The present invention and its embodiments have been described above, and the description is not intended to be limiting, and the drawings are only one embodiment of the present invention, and the actual structure is not limited thereto. In summary, those skilled in the art should appreciate that they can readily use the disclosed conception and specific embodiments as a basis for designing or modifying other structures for carrying out the same purposes of the present invention without departing from the spirit and scope of the invention as defined by the appended claims.

Claims

1. An AGV energy storage method is characterized by comprising an energy storage battery, a main controller, a detection circuit group and a detection feedback system, wherein the energy storage battery and the detection circuit group are connected with the main controller, and the detection circuit group is communicated with the detection feedback system through a CAN communication circuit;

2. The AGV energy storage method according to claim 1, wherein the detection circuit set comprises a resistance voltage dividing/temperature variation sampling circuit, an isolation operational amplifier unit, an amplifying circuit, a reference voltage circuit, and a voltage/current/temperature comparator, the output end of the resistance voltage division/shunt/temperature change sampling circuit is connected with the input end of the isolation operational amplifier circuit, the output end of the isolation operational amplifier circuit is connected with the input end of the amplifying circuit, the output end of the amplifying circuit is connected with one input end of the voltage/current/temperature comparator, the output end of the reference voltage circuit is connected with the other input end of the voltage/current/temperature comparator, and the output end of the voltage/current/temperature comparator is communicated with the detection feedback system through a CAN communication circuit.
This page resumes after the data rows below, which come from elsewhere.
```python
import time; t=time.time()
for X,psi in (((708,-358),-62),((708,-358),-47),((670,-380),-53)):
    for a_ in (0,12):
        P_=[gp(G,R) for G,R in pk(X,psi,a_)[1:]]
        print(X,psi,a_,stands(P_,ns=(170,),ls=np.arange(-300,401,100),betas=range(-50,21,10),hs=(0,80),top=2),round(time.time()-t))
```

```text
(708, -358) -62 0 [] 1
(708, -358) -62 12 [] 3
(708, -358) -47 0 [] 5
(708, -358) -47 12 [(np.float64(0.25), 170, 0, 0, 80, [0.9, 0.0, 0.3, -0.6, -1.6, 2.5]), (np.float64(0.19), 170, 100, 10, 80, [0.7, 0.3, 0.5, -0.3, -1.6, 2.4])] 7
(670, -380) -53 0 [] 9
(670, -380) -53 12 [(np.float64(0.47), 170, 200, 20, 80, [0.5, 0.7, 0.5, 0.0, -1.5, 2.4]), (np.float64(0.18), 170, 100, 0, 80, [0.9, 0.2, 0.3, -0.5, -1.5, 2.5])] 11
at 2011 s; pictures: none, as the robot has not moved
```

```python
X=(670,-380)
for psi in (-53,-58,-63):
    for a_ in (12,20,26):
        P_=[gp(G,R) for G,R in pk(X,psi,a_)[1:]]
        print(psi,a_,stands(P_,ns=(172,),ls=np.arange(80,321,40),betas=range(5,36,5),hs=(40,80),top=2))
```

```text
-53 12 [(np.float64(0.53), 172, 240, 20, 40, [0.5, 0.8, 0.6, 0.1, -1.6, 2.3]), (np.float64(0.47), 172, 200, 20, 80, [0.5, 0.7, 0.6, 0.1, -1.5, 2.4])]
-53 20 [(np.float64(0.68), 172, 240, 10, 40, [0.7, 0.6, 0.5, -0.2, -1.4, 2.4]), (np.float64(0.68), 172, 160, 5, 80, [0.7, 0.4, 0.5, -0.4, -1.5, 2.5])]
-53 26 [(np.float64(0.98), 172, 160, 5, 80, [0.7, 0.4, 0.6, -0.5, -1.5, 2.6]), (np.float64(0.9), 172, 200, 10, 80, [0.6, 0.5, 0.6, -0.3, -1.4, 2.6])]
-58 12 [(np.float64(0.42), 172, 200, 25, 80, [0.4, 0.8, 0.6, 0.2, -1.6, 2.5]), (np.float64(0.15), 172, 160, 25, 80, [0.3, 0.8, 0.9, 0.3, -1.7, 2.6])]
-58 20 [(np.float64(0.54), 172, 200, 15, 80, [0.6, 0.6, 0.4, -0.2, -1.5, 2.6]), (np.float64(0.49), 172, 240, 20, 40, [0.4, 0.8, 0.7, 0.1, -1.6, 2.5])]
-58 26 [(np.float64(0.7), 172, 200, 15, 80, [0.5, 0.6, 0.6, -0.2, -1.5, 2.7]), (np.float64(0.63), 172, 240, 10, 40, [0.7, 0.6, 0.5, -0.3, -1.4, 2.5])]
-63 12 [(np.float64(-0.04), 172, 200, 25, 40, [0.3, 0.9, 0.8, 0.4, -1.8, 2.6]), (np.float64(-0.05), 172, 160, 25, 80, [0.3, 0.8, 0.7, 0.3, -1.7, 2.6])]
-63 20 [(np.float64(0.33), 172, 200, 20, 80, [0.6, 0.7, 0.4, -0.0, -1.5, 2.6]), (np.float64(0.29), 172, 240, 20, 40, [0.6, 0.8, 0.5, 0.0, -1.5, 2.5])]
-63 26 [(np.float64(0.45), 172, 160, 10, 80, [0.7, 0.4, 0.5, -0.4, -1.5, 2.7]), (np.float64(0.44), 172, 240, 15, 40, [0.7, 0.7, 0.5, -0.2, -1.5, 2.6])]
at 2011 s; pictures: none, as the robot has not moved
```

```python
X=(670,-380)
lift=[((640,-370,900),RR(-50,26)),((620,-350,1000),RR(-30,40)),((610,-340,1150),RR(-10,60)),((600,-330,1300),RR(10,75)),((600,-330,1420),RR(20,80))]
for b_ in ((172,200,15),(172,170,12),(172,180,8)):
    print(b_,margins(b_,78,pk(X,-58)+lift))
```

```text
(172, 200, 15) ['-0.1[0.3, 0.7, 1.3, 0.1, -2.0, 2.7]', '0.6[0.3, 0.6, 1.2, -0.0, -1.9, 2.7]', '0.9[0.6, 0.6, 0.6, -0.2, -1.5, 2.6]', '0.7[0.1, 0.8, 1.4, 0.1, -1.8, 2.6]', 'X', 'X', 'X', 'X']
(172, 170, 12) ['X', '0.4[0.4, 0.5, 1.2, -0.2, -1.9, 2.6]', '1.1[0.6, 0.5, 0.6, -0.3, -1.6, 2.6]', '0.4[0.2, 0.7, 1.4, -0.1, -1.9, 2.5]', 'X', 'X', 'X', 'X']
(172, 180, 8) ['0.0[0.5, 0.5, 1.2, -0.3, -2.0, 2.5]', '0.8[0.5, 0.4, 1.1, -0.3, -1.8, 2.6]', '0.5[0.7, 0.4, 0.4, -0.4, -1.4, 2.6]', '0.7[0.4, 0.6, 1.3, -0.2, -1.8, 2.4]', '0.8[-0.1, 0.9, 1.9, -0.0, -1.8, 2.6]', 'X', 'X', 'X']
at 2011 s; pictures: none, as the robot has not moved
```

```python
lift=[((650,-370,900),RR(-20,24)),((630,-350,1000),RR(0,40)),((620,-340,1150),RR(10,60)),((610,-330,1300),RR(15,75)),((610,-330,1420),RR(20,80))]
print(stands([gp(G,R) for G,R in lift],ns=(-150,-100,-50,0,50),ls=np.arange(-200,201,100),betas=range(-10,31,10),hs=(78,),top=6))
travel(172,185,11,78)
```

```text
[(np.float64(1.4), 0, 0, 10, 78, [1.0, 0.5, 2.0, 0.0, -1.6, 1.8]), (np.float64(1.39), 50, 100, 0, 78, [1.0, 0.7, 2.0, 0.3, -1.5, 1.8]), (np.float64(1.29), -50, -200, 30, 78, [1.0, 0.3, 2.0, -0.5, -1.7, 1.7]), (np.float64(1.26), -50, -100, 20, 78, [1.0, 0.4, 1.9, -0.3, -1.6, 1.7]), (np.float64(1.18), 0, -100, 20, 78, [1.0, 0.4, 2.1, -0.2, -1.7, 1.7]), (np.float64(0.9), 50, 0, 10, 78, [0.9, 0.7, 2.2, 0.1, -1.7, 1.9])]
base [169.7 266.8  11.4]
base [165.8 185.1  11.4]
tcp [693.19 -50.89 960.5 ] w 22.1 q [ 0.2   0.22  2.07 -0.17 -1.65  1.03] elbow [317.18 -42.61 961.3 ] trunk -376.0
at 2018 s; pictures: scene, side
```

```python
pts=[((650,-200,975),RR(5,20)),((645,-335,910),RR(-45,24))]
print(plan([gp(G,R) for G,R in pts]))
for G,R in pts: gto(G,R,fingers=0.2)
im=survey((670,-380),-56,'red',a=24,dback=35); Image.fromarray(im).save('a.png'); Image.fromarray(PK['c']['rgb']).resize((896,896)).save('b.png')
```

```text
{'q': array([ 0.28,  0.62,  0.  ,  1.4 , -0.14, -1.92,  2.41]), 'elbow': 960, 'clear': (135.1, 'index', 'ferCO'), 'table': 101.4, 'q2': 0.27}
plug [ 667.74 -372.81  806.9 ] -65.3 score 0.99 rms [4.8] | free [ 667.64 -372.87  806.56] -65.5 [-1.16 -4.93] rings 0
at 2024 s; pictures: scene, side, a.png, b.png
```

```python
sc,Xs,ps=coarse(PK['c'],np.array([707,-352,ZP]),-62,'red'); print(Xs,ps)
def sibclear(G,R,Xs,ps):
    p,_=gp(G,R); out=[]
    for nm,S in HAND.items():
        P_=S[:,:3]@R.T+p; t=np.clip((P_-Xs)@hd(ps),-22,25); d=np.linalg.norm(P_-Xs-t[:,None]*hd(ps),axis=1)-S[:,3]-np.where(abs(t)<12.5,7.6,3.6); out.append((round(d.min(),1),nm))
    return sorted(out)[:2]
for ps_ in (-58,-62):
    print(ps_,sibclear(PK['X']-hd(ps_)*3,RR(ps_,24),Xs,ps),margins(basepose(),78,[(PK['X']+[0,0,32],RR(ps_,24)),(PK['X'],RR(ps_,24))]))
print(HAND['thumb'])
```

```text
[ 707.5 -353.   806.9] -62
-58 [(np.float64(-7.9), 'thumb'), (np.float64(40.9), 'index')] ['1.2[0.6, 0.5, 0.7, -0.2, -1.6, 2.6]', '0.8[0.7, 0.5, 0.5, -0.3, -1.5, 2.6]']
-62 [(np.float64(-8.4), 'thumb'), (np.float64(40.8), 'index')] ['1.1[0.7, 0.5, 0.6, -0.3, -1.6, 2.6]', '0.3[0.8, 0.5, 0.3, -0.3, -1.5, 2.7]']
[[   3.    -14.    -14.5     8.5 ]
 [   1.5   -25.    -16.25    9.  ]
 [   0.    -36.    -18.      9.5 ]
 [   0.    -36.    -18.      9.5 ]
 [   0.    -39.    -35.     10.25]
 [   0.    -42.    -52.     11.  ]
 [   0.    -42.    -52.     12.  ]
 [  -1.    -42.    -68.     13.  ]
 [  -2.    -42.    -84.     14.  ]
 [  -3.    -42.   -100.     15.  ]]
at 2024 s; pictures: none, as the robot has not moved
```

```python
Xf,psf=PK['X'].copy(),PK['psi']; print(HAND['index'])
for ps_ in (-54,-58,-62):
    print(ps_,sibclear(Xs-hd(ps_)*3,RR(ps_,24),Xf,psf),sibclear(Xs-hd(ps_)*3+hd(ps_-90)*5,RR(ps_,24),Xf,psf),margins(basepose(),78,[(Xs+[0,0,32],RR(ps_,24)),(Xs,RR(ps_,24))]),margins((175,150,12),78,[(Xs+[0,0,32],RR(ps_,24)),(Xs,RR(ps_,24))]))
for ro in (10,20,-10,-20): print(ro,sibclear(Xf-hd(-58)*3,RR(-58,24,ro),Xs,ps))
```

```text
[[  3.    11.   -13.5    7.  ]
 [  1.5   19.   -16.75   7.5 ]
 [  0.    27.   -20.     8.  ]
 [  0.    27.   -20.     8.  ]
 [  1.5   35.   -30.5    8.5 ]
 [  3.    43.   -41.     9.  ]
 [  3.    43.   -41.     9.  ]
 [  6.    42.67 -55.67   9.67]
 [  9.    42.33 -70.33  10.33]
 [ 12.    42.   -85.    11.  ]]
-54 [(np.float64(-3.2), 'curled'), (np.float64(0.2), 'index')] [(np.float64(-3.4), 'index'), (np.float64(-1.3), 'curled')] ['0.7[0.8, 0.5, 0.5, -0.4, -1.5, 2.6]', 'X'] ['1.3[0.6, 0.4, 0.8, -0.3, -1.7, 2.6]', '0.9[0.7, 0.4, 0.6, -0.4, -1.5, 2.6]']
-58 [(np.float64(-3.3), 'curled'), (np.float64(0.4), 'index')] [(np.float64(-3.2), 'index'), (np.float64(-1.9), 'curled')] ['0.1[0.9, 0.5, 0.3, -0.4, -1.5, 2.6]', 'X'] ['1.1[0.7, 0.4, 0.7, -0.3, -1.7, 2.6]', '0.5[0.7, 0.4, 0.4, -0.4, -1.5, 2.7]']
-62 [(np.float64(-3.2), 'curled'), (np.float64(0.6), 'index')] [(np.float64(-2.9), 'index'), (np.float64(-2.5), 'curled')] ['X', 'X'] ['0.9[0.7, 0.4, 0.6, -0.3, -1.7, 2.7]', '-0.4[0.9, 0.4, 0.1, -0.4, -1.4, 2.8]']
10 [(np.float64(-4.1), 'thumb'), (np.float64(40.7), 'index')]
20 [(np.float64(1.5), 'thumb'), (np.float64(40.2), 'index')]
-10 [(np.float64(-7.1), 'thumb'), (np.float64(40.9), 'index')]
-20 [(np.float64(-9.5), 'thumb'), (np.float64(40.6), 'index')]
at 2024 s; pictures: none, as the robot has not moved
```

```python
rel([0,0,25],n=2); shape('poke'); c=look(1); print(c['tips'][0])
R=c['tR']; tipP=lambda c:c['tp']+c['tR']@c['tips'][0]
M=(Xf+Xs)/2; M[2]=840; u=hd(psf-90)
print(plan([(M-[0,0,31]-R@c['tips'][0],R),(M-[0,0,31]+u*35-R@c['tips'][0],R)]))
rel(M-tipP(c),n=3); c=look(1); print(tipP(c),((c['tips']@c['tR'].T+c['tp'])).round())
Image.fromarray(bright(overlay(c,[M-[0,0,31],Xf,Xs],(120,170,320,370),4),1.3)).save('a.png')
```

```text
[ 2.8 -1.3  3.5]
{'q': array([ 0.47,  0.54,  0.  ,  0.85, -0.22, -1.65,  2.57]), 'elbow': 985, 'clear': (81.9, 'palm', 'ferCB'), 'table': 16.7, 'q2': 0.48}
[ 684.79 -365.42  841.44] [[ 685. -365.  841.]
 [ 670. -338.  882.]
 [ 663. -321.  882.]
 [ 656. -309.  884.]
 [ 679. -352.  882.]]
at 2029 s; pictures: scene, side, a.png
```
3. The AGV energy storage method according to claim 1, wherein the detection feedback system includes a communication module for performing data communication with the host controller, receiving working data sent by the host controller in real time, and setting parameters of the host controller;

4. The AGV energy storage method according to claim 3, wherein the working data includes charge and discharge current, cell voltage, and temperature data of the lithium battery.

5. The AGV energy storage method of claim 3, wherein the fault types include overcharge, overdischarge, over-current, over-temperature, and under-temperature.